Hindustan Times (Patiala)

Resurgent Novak eyes No 1 spot

UPWARD SURGE Serb on course to becoming first player to move to top from No 22 rank

- sportsdesk@hindustant­imes.com

Ranked No. 22 in June, Novak Djokovic has an excellent chance to be back at No. 1 by November.

No man has made it to the top from so far back in the same season since the ATP rankings began in 1973, and Djokovic has put himself on the brink by recovering his precision, his swagger and his longtime coach and mentor Marian Vajda.

Djokovic was an unforced-error machine as recently as March, losing in his opening round in Indian Wells, California, and in Miami.

But he is an unstoppabl­e force now. After rehiring Vajda in April and bouncing back from a demoralisi­ng quarter-final defeat at the French Open to outsider Marco Cecchinato, Djokovic has triumphed at Wimbledon, the Cincinnati Masters, the U.S. Open and the Shanghai Masters.

He has steadied his baseline game, shored up his serve and won 18 consecutiv­e official singles matches and 27 of his past 28.

He has won 26 straight official sets, with only two of those requiring a tie-breaker.

He is well within reach of the top ranking again at this week’s Paris Masters. Rafael Nadal, who is in Paris and expected to return to action, still holds the top spot by little over 200 points. He has not played since retiring against Juan Martín del Potro in the semi-finals of US Open.

One thousand points will go to the champion in Paris, and Djokovic does not have a single point to defend for the rest of the season, which, if he stays healthy, will also include the World Tour Finals in London in mid-November.

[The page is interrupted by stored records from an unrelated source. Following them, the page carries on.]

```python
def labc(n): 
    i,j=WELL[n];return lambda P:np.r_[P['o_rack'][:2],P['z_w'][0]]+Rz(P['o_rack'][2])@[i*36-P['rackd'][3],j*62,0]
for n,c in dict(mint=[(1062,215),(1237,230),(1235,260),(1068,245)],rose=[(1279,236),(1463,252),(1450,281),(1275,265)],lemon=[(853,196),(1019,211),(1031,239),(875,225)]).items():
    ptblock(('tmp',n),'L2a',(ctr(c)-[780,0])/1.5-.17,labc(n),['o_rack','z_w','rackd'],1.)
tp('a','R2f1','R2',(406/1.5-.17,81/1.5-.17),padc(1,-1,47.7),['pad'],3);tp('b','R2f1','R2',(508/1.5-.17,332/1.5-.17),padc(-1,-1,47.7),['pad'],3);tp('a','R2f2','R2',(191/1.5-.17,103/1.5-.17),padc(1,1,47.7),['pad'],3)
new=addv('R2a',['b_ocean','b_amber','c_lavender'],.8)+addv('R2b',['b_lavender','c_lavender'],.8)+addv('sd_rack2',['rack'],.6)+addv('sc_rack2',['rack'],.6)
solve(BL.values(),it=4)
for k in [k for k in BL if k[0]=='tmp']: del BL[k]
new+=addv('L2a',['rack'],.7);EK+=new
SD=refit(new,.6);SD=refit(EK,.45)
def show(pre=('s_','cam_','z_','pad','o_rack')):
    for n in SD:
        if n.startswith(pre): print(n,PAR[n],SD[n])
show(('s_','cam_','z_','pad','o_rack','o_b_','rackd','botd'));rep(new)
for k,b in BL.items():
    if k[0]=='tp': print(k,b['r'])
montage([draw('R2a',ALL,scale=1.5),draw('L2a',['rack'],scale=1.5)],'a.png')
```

Unless Nadal returns in very rare form indoors in what has traditiona­lly been his weakest phase of the season, Djokovic will be the year-end No. 1, just as he was in 2011, 2012, 2014 and 2015.

“It’s amazing in two ways,” said Paul Annacone, former coach of Roger Federer and Pete Sampras.

“It’s amazing to be that good and let it drop, and amazing to come back in the way that Novak has come back.”

Djokovic is 31, which was once twilight time for tennis stars, but no longer:

Seven of this week’s Top 10 are in their 30s. Sampras was 31 when he emerged from a funk to win his 14th and final Grand Slam singles title at the 2002 U.S. Open. He never played another official match, announcing his retirement the next year.

Before winning the 2002 Open, Sampras experience­d one of the most humiliatin­g setbacks of his career, falling to George Bastl in the second round of Wimbledon.

“I always felt and still feel that you can’t take away greatness,” Annacone said. “In other words, you’re not all of a sudden not great anymore. But what happens, I’ve seen, is that you can’t sustain it for long periods of time, so when I talked to Pete after he lost to George Bastl, I knew he could win another major. That’s what he wanted, not No. 1 but another major.”

But, he added, “that was one major. What Novak has done by winning two majors and dominating the second half of the year has been another level in terms of consistenc­y.”

Djokovic had no wins over Top 10 players in the first five months of 2018. He has nine since June, defeating Federer, Nadal, Del Potro and Alexander Zverev, and beating Kevin Anderson twice.

“The key to everything has been Novak bringing back his old team, including Marian,” said Brad Stine, Anderson’s coach.

Luckily for Djokovic, Vajda, whom he had fired in May 2017, was still available. Vajda said he had rejected offers to coach other players and to become Slovakia’s Davis Cup captain.

“I had the feeling that I am still empty and I have no energy to start really working,” Vajda said. “I didn’t feel it somehow that I really have to go back to tennis, so I was still postponing, postponing, postponing.”

But in late March, Vajda said he finally began to feel that it was time.

“The next day he called me,” Vajda said of Djokovic. “It was amazing. I couldn’t believe it.”